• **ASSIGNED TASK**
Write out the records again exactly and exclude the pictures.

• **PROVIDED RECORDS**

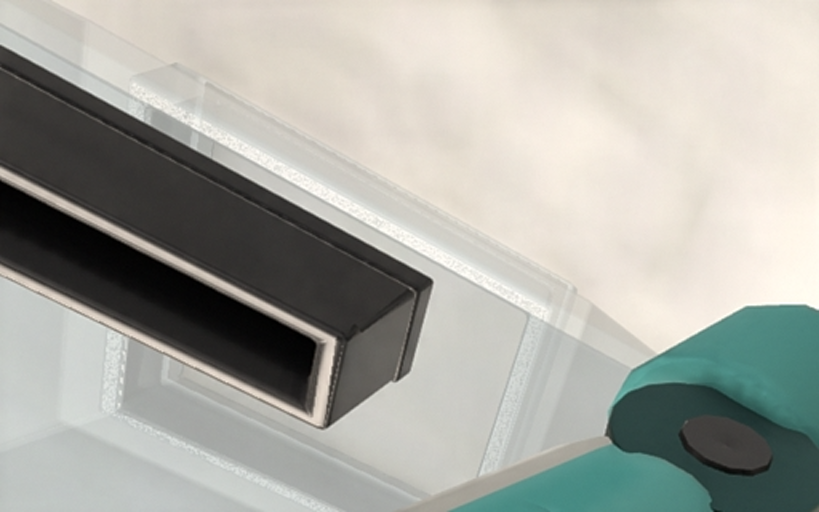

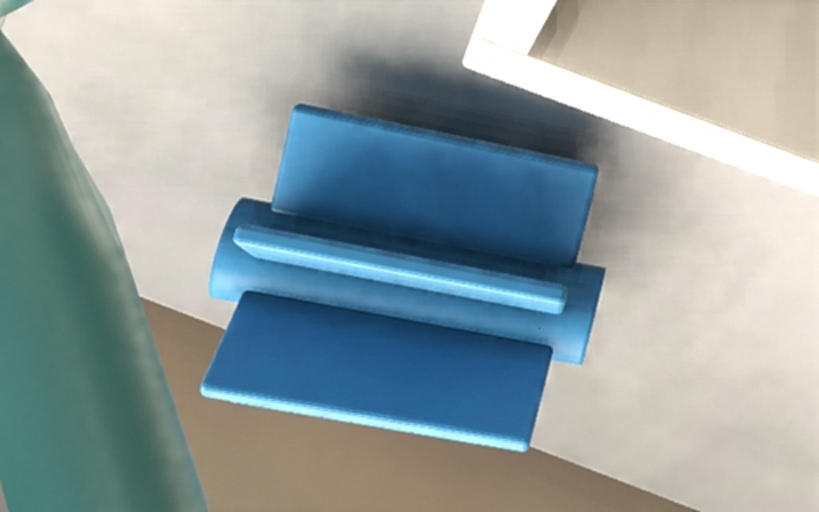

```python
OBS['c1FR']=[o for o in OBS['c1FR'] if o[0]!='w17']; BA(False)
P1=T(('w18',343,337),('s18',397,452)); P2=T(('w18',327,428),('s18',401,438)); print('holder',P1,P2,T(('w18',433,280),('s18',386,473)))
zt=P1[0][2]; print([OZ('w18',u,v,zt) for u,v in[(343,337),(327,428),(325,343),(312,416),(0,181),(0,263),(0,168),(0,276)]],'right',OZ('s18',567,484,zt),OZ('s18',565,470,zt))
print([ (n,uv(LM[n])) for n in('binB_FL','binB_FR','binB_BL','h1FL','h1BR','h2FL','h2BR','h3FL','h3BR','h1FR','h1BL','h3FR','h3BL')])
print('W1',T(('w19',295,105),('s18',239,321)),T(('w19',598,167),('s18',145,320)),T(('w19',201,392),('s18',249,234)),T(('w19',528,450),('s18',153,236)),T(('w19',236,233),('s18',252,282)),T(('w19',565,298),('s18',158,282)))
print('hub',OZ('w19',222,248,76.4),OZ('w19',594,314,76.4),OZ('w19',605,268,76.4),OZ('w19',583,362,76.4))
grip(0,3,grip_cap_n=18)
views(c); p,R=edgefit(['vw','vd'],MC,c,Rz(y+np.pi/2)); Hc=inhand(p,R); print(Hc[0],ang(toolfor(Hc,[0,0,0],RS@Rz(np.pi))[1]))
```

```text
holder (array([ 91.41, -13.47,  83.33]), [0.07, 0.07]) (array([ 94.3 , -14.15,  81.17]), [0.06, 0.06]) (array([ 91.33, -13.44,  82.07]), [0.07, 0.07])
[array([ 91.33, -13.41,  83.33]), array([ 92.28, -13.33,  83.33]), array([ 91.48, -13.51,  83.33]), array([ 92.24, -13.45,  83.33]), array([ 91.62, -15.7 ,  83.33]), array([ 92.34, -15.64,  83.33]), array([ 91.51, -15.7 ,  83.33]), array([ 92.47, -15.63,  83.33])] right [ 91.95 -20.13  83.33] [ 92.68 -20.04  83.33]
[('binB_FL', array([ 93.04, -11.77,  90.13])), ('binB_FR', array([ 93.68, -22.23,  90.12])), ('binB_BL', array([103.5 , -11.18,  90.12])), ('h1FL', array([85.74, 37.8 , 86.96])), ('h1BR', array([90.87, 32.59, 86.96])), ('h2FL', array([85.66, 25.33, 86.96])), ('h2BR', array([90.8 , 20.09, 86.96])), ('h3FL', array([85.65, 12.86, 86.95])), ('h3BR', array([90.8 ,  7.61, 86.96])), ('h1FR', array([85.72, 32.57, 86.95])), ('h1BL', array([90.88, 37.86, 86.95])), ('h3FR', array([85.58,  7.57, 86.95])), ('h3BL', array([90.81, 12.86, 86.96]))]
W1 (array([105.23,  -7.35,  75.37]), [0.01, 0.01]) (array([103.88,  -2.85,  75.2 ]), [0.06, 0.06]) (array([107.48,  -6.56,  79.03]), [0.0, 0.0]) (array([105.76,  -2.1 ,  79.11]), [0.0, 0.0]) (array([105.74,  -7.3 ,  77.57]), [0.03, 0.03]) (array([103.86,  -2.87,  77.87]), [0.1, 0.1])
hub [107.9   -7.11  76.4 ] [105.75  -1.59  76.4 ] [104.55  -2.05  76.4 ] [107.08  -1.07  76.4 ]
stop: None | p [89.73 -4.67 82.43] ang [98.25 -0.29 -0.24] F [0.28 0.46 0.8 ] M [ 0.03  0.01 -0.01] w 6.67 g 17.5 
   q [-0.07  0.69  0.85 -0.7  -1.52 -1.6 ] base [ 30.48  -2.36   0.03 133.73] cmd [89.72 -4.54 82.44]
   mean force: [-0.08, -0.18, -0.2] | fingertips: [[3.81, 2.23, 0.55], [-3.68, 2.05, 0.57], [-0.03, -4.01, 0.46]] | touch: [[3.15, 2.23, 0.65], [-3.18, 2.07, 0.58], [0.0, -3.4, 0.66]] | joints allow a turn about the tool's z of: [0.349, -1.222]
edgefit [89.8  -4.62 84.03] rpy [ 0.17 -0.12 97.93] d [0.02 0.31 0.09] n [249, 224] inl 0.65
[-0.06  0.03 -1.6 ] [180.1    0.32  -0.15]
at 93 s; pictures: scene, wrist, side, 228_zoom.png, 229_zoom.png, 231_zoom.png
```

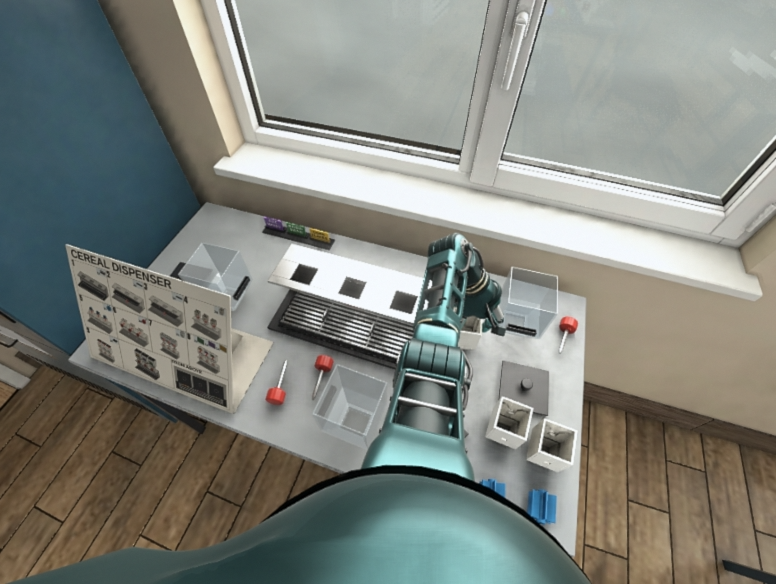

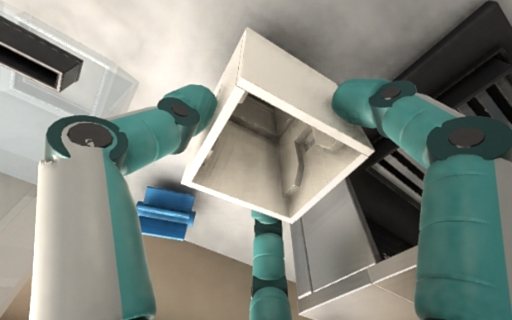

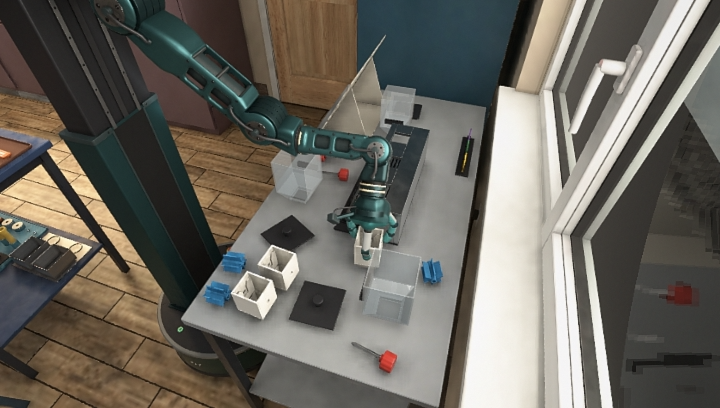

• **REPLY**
```python
OBS['c1FR']=[o for o in OBS['c1FR'] if o[0]!='w17']; BA(False)
P1=T(('w18',343,337),('s18',397,452)); P2=T(('w18',327,428),('s18',401,438)); print('holder',P1,P2,T(('w18',433,280),('s18',386,473)))
zt=P1[0][2]; print([OZ('w18',u,v,zt) for u,v in[(343,337),(327,428),(325,343),(312,416),(0,181),(0,263),(0,168),(0,276)]],'right',OZ('s18',567,484,zt),OZ('s18',565,470,zt))
print([ (n,uv(LM[n])) for n in('binB_FL','binB_FR','binB_BL','h1FL','h1BR','h2FL','h2BR','h3FL','h3BR','h1FR','h1BL','h3FR','h3BL')])
print('W1',T(('w19',295,105),('s18',239,321)),T(('w19',598,167),('s18',145,320)),T(('w19',201,392),('s18',249,234)),T(('w19',528,450),('s18',153,236)),T(('w19',236,233),('s18',252,282)),T(('w19',565,298),('s18',158,282)))
print('hub',OZ('w19',222,248,76.4),OZ('w19',594,314,76.4),OZ('w19',605,268,76.4),OZ('w19',583,362,76.4))
grip(0,3,grip_cap_n=18)
views(c); p,R=edgefit(['vw','vd'],MC,c,Rz(y+np.pi/2)); Hc=inhand(p,R); print(Hc[0],ang(toolfor(Hc,[0,0,0],RS@Rz(np.pi))[1]))
```

```text
holder (array([ 91.41, -13.47,  83.33]), [0.07, 0.07]) (array([ 94.3 , -14.15,  81.17]), [0.06, 0.06]) (array([ 91.33, -13.44,  82.07]), [0.07, 0.07])
[array([ 91.33, -13.41,  83.33]), array([ 92.28, -13.33,  83.33]), array([ 91.48, -13.51,  83.33]), array([ 92.24, -13.45,  83.33]), array([ 91.62, -15.7 ,  83.33]), array([ 92.34, -15.64,  83.33]), array([ 91.51, -15.7 ,  83.33]), array([ 92.47, -15.63,  83.33])] right [ 91.95 -20.13  83.33] [ 92.68 -20.04  83.33]
[('binB_FL', array([ 93.04, -11.77,  90.13])), ('binB_FR', array([ 93.68, -22.23,  90.12])), ('binB_BL', array([103.5 , -11.18,  90.12])), ('h1FL', array([85.74, 37.8 , 86.96])), ('h1BR', array([90.87, 32.59, 86.96])), ('h2FL', array([85.66, 25.33, 86.96])), ('h2BR', array([90.8 , 20.09, 86.96])), ('h3FL', array([85.65, 12.86, 86.95])), ('h3BR', array([90.8 ,  7.61, 86.96])), ('h1FR', array([85.72, 32.57, 86.95])), ('h1BL', array([90.88, 37.86, 86.95])), ('h3FR', array([85.58,  7.57, 86.95])), ('h3BL', array([90.81, 12.86, 86.96]))]
W1 (array([105.23,  -7.35,  75.37]), [0.01, 0.01]) (array([103.88,  -2.85,  75.2 ]), [0.06, 0.06]) (array([107.48,  -6.56,  79.03]), [0.0, 0.0]) (array([105.76,  -2.1 ,  79.11]), [0.0, 0.0]) (array([105.74,  -7.3 ,  77.57]), [0.03, 0.03]) (array([103.86,  -2.87,  77.87]), [0.1, 0.1])
hub [107.9   -7.11  76.4 ] [105.75  -1.59  76.4 ] [104.55  -2.05  76.4 ] [107.08  -1.07  76.4 ]
stop: None | p [89.73 -4.67 82.43] ang [98.25 -0.29 -0.24] F [0.28 0.46 0.8 ] M [ 0.03  0.01 -0.01] w 6.67 g 17.5 
   q [-0.07  0.69  0.85 -0.7  -1.52 -1.6 ] base [ 30.48  -2.36   0.03 133.73] cmd [89.72 -4.54 82.44]
   mean force: [-0.08, -0.18, -0.2] | fingertips: [[3.81, 2.23, 0.55], [-3.68, 2.05, 0.57], [-0.03, -4.01, 0.46]] | touch: [[3.15, 2.23, 0.65], [-3.18, 2.07, 0.58], [0.0, -3.4, 0.66]] | joints allow a turn about the tool's z of: [0.349, -1.222]
edgefit [89.8  -4.62 84.03] rpy [ 0.17 -0.12 97.93] d [0.02 0.31 0.09] n [249, 224] inl 0.65
[-0.06  0.03 -1.6 ] [180.1    0.32  -0.15]
at 93 s; pictures: scene, wrist, side, 228_zoom.png, 229_zoom.png, 231_zoom.png
```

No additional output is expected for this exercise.